A Mosque Perhaps, but a Swimming Pool?

Whether a mosque should be built so near the site is debatable, but to build a swimming pool -- where one is meant to come play and frolic -- smacks of gross insensitivity or worse yet, triumphalism.
This post was published on the now-closed HuffPost Contributor platform. Contributors control their own work and posted freely to our site. If you need to flag this entry as abusive, send us an email.

Much will have been written about the Mosque at Ground Zero both for and against. And yet little touches upon the planned usage of the Islamic Center. Along with a prayer hall the facility will include a swimming pool, a 500-seat performing arts theater and a basketball court. In other words something far removed from a religious chapel where individuals can come and pray and render reverential homage to the events that unfolded on and about that site.

Two blocks from Ground Zero. I happened to have been on the street eight blocks from the first tower that was hit that fateful morning. I clearly remember everyone running to the middle of the street to see what was happening. There was this enormous gash on the facade of the north tower, with smoke pouring out and people on the street hysterically screaming that a plane had crashed into the side of the tower. And then to accentuate the horror, people on the upper and neighboring floors gesturing out of windows 70 or 80 stories up, waving their jackets or whatever they could in desperate urgency to attract attention and help. And those of us on the ground watching the fire broaden already knew it was hopeless.

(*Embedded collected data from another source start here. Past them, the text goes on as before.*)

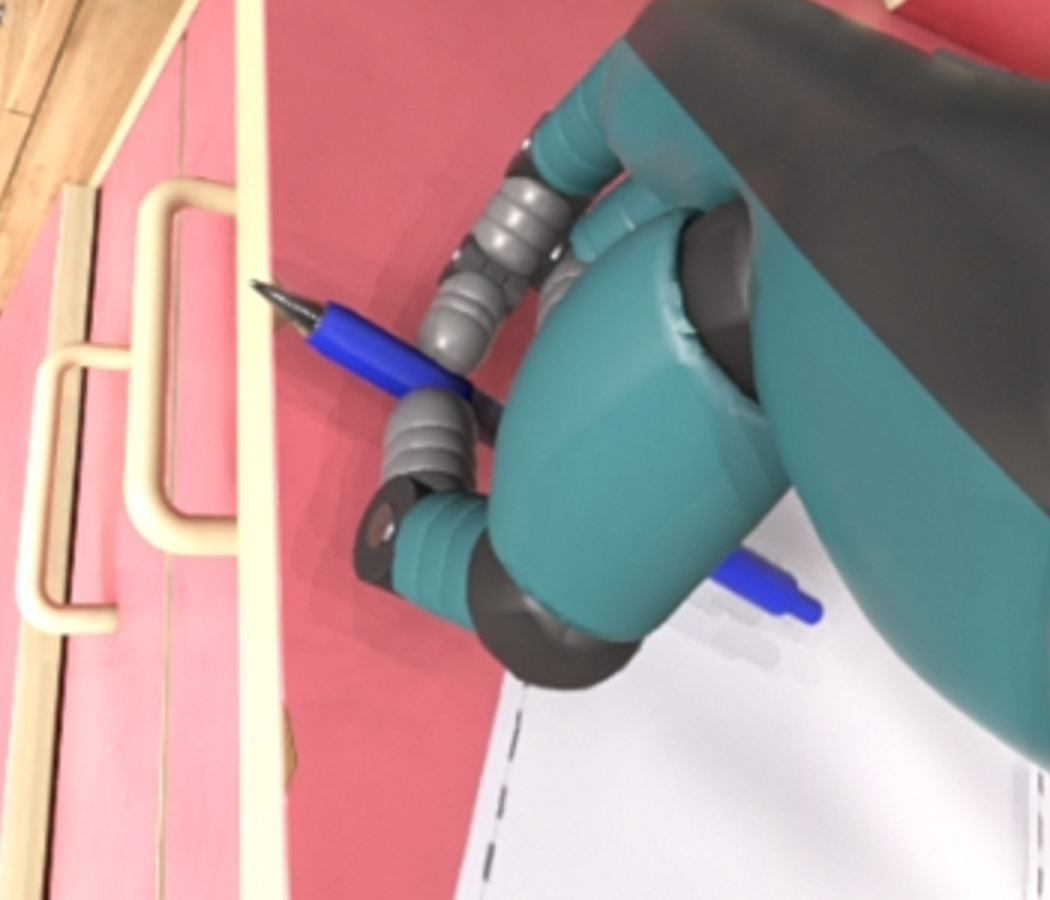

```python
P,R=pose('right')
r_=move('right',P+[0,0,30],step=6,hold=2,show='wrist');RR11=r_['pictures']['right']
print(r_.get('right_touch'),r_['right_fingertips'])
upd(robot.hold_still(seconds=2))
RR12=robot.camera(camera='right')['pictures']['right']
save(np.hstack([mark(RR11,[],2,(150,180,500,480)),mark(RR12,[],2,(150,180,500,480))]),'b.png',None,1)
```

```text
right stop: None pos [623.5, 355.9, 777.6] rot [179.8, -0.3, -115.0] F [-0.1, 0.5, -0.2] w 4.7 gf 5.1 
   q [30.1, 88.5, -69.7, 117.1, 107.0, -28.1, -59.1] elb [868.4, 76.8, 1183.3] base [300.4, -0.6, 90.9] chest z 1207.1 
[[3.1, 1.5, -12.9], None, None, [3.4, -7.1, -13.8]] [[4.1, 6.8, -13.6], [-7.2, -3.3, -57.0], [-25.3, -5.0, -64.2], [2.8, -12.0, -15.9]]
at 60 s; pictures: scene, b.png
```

Around my wife and me were men and women huddled together, dazed, some crying at the horror of it all. No one quite knew what was happening. And then the second plane flew in and crashed into the façade of the south tower and the convulsing fear that we were under attack came over all of us.

Transfixed we watched the fires grow, the sirens around us blaring. We were witnessing the horror of those in the towers trying to make some kind of contact, trapped in the engulfing flames, and for some that we could see, an act of unthinkable and final desperation. And then not long after in a cloud of dense smoke and amid the screams of people on the street the south tower began to collapse. All in any proximity to the slow motion crumbling ot the tower started running as fast and as far as they could in total panic and disbelief, "this really couldn't be happening" knowing it was real. All too real.

Afterward the clouds of dust and grime filled the neighborhood. Those from the towers themselves that were able to save themselves stumbled through the streets, dust laden, gasping. Some passed us by with the firm helping the injured. It was a scene of utter desperation and horror exacerbated hundred fold when the second tower began to buckle and went down. The devastation was captured in that extraordinary tome "Here is New York" incorporating photos of pictures taken by those at the scene including a few of my own.

For weeks and months thereafter the site of the destruction and the surrounding streets and neighborhood became a ghost town for all except the emergency workers and those few residents who chose or had no alternative but to stay in the choking air and turbulence of what had become a bomb site. The photos of the missing were posted all over, posted by families in the hope of learning something, anything of the fate of their loved ones.

And yet, after it happened, this heinous crime was celebrated in some parts of the world. While elsewhere in the world there was compassion and shared sadness with the horror and the loss of so many innocent lives. From most everywhere came offers of help and condolence.

Given the trauma of the event. Given the rawness still of that moment not only to the city, the nation and most especially the thousands of families directly impacted who feel its pain every day and will continue to to the end of their lives, one needs ask what is now appropriate.

Whether a mosque built in memoriam as a chapel of respect and prayer so near to the site of the event would be welcome given the religious roots of the attack is debatable, and perhaps best left to those victims most directly impacted to decide. One could well imagine such a shrine to the loss and horror of that day and time would be a gesture of reconciliation appreciated and respected by many if not all.

But to build a swimming pool, a theater, where one is meant to come play and frolic, to be entertained at the very site where thousands of Americans horrifically lost their lives smacks of gross insensitivity or worse yet, triumphalism. No one doubts that it is the right in this country of every religion to build a house of worship, but to build an entertainment center under the guise of 'community center', and 'religous freedom' is a canard that should be seen for what it is. And it borders on the ugly in its insensitivity, and dangerous given how these 'community centers' have been used to radicalize adherents to the faith in nations throughout the world, especially in those countries with their open societies that have been welcoming under the tenets of communal citizenship and religous rights.

We all need pray that God gives us the ability to deal wisely in this matter.